Y es que todo un mes de
sesiones, de lunes a viernes, a razón de media hora en contacto directo, nunca
mejor dicho, con tu masajista favorito - ya me gustaría a mí saber si incurro
en incorrección manifiesta al hablar de masajista / masajisto, pues el
corrector ortográfico me dice que nos es válido, aunque bien pensado, sólo es
una máquina, así que qué sabrá ella – dado el hecho de que si lo deseas puedes
elegir, aunque no siempre, y en todo caso, pienso que las manos femeninas, en
cualquier caso, pero más en estos menesteres, son infinitamente más delicadas y
sutiles a la hora de llevar a cabo un trabajo tan primorosamente grato a los
sentidos – espero no estar enfangándome en terrenos algo pantanosos – pero la
experiencia así me lo dicta, dado el hecho de que mis problemas musculares me
obligan con frecuencia a recurrir a este placer de dioses que desde tiempos
inmemoriales disfrutamos los mortales.
Día tras día, sometido al dulce
acoso de esas manos, surge inevitablemente la espontánea charla que comenzará
sin duda por el origen de la contractura, la lumbalgia o el inoportuno dolor
que allí te ha llevado y que el primer día no dará para mucho más, hasta que
con el tiempo, la charla se irá abriendo camino por otros derroteros, que puede
ser, cómo no, el tiempo, que nos puede llevar al que hacía el fin de semana en
su pueblo, allá en la sierra, en la provincia de Segovia; no me digas, de allá
soy yo también; y sí, claro que lo conozco, de hecho el mío no está muy lejos,
qué casualidad.
Y a partir de entonces, se
entabla una amistad que nos lleva a una conversación permanente durante la
media hora de cada día y que se aplaza hasta el día siguiente, en que un nuevo
tema, quizás esta vez de la situación general del País, de lo mal que están las
cosas, del paro, de la corrupción, de lo afortunados que somos al tener un
empleo con el tremendo paro que hay, de lo angustiada que está la gente, de los
que conocemos en esa situación, lo cual nos lleva a entrar en los detalles del
trabajo que cada uno lleva a cabo, de los horarios, de los hijos, del ritmo
frenético de vida que llevamos y así van surgiendo los temas.

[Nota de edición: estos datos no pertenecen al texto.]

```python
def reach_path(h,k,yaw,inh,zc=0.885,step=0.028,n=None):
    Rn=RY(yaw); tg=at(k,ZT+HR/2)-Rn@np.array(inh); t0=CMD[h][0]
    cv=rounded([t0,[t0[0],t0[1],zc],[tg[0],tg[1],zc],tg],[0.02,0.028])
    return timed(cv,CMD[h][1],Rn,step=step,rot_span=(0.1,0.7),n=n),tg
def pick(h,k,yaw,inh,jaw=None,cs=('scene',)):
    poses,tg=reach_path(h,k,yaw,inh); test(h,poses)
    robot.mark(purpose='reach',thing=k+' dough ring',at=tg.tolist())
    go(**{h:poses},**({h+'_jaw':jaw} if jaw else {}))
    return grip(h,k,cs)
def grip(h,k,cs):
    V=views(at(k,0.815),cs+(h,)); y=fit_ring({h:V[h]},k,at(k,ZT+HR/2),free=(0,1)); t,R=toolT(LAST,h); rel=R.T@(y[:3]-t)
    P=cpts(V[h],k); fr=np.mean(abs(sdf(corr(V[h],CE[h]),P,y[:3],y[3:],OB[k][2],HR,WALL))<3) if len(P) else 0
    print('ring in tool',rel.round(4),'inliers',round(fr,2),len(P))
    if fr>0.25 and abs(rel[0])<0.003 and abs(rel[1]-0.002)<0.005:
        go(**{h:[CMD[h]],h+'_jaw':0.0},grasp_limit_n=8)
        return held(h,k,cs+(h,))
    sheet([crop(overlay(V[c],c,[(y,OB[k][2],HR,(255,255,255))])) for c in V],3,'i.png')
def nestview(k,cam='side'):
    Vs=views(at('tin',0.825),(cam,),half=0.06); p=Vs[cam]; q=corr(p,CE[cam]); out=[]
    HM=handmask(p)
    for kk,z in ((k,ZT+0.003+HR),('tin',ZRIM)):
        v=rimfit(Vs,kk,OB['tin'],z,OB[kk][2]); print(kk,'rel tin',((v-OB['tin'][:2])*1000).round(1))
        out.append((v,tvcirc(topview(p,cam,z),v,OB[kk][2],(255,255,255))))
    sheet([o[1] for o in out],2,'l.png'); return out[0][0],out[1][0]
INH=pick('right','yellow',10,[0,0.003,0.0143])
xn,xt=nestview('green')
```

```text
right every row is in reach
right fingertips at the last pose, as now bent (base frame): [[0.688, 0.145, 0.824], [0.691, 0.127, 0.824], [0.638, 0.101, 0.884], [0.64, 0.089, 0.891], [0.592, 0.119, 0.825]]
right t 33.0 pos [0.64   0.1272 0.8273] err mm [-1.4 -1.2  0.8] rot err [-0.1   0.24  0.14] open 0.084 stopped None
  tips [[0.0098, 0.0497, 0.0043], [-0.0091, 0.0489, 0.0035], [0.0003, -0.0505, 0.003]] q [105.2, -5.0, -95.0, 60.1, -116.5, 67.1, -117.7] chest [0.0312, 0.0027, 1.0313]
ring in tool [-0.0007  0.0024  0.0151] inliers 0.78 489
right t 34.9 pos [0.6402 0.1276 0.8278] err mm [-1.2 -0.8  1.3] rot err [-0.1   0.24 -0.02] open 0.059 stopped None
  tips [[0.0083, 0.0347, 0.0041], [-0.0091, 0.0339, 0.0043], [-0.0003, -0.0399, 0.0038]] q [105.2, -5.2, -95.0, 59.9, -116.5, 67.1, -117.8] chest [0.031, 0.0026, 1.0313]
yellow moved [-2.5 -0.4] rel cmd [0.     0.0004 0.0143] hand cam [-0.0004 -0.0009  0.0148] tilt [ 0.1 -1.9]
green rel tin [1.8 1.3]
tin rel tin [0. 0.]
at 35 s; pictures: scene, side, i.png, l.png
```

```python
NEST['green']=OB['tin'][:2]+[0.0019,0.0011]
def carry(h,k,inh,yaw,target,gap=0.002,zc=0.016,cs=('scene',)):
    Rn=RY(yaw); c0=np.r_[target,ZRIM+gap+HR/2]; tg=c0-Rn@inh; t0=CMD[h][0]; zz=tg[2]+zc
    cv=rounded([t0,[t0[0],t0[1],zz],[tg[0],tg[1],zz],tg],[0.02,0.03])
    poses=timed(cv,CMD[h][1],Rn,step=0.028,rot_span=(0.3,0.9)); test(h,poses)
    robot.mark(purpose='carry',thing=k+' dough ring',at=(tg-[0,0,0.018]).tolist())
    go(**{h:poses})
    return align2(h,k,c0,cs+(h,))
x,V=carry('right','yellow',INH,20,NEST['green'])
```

Poco a poco se amplían los
contenidos de las charlas, allí entre las cuatro paredes del pequeño cuarto,
con la camilla como testigo de tantas confidencias más o menas sinceras, más o
menos obligadas o espontáneas, pero siempre en un ambiente de relajación que las
facilita y las hace más llevaderas, incluso en ocasiones únicas e irrepetibles,
que solamente allí se exteriorizan, llevados sin duda por el agradable estado
de laxitud latente, convirtiéndose así el sufrido fisioterapeuta en el
sustituto ideal del psicólogo o del psiquiatra, con la ventaja de que las
confidencias se ven favorecidas por la confianza que nos inspira quien no sólo
nos concede el beneficio del placentero masaje, sino de la solícita paciencia
de quien sabe escuchar.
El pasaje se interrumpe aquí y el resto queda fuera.